Vivemos imersos num universo de emoções geradas nas relações inter-pessoais. A vida transcorre em nossas relações, mesmo que sejam imaginárias.

A imagem de si próprio e do mundo está vinculada aos toques, sons, gestos, percepções que envolvem o ser humano desde o seu nascimento. O  desenvolvimento físico, emocional e social ocorre, de forma marcante, através das interações primárias com os nossos pais.

O ser humano em sua essência necessita de acolhimento, pertencimento e validação. Assim, sua auto-estima é definida principalmente a partir da sua matriz familiar. Por sua vez a auto-estima define a possibilidade de sucesso nas diferentes áreas da vida. Portanto, os seus referencias parentais, a forma como é tratado e como a vivencia são vitais em sua vida.

Nas passagens das diversas etapas da vida humana, as interações familiares paternas passadas e presentes marcam com suas cores. O sentimento de pertencimento é uma das bases da segurança pessoal. Pertencer é conjugar os valores, crenças, expectativas, comportamento, etc., familiar. No desenrolar da vida, nos diversos encontros, os sentimentos de exclusão e inclusão estão ligados à forma como o indivíduo se sente acolhido e pertencente ao seu núcleo familiar. Somam- se a isto, o olhar dos pais, seus conceitos pessoais sobre os filhos, fatores que determinam o  amor próprio, a  auto-estima.

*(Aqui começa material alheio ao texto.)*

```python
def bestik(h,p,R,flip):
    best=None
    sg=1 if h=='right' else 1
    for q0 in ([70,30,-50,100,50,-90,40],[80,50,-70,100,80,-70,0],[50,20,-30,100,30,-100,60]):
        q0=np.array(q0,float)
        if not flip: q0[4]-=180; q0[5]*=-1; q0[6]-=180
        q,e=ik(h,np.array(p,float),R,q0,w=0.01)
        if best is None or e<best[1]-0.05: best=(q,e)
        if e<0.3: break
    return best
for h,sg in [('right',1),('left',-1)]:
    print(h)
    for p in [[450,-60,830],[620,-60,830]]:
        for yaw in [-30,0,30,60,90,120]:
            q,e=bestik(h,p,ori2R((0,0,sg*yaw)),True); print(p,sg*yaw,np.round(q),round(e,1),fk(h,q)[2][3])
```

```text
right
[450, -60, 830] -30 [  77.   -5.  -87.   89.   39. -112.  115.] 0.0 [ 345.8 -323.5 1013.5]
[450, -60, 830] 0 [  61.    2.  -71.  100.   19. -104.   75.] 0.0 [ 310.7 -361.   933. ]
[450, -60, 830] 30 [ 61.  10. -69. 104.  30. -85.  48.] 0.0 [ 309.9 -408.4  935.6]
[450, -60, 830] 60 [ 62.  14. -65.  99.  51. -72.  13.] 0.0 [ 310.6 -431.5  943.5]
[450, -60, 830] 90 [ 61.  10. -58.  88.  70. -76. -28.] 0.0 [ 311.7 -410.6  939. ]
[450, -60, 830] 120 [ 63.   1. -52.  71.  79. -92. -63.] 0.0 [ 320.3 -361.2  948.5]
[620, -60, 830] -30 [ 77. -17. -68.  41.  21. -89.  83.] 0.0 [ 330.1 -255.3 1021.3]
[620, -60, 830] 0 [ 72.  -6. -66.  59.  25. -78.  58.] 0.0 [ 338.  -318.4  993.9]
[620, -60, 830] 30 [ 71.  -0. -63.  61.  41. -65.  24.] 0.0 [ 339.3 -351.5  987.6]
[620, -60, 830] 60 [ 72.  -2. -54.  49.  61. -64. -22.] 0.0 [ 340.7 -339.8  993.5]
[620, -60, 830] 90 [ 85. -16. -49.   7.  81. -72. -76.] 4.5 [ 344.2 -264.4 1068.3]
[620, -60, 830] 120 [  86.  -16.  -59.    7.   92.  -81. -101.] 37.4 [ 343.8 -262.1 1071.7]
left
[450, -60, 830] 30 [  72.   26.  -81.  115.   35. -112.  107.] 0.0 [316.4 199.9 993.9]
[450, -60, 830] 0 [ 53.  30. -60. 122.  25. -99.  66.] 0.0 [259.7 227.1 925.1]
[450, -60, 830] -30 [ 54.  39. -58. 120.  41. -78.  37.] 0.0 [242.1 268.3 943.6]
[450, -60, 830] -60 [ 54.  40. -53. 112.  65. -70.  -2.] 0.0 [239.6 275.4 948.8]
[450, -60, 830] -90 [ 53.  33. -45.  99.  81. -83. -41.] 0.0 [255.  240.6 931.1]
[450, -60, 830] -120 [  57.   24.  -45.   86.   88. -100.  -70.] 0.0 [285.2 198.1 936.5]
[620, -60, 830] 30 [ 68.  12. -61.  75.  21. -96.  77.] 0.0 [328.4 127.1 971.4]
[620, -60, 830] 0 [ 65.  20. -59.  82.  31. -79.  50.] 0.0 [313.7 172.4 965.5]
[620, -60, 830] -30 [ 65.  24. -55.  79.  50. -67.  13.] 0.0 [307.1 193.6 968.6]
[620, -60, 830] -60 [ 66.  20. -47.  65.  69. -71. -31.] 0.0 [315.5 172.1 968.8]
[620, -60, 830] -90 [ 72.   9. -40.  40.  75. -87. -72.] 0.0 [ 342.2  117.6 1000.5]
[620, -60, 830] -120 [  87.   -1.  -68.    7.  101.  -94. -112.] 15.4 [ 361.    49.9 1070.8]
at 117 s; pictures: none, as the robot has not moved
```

No momento das escolhas, que vão desde a esfera profissional até a relação amorosa, os modelos paternos e suas expectativas se fazem presentes trazendo à tona a capacidade do jovem para lidar com os sentimentos em relação aos seus referenciais. Somos o que pensamos que somos.

Ao longo das últimas décadas, as mudanças científicas e tecnológicas vêm interferindo na configuração familiar e na proximidade cotidiana entre os diversos membros que a constituem. Surgem maior complexidade neste contexto e maior desafio na construção e manutenção de um relacionamento saudável entre os diversos membros.

A família tradicional (nuclear) composta de pais e filhos e em constante vinculação com as famílias de origens (avós, tios, etc.) é cada dia mais rara. Hoje, o casal que inaugura uma família, através do nascimento dos filhos, permanece junto por pouco o tempo. Os filhos passam a se dividir entre as duas famílias uni parentais (mãe-filhos, pai-filhos).  Em outros casos forma-se a família recasada, quando o ex-marido e/ou a ex-esposa unem-se a outro parceiro.  Nesse sentido, as diferenças pessoais entre aquele ex-casal dificilmente podem ser negociadas e os filhos podem ter conflitos pessoais em função das suas lealdades parentais e maiores dificuldades em seus direcionamentos pessoais. Além disso, observa-se a partir das novas composições familiares que as funções paternas e maternas acabam sendo exercidas pelos membros que protegem, cuidam e colocam limites às crianças, independente de serem ou não seus pais biológicos.

Somos resultados de nossas experiências, dos registros inconscientes, do que pensamos que somos e das atitudes que tomamos. Desta forma, é importante que se perceba a interdependência do ser humano, a marca eterna das relações familiares e a relevância do processo do encontro de si mesmo (individualização), pois é através da consciência de fatores que permita a elaboração de conflitos, perdão e resignificação de atitudes, que surgem a possibilidade de reconstrução das histórias e uma estrada pautada por mais sucessos.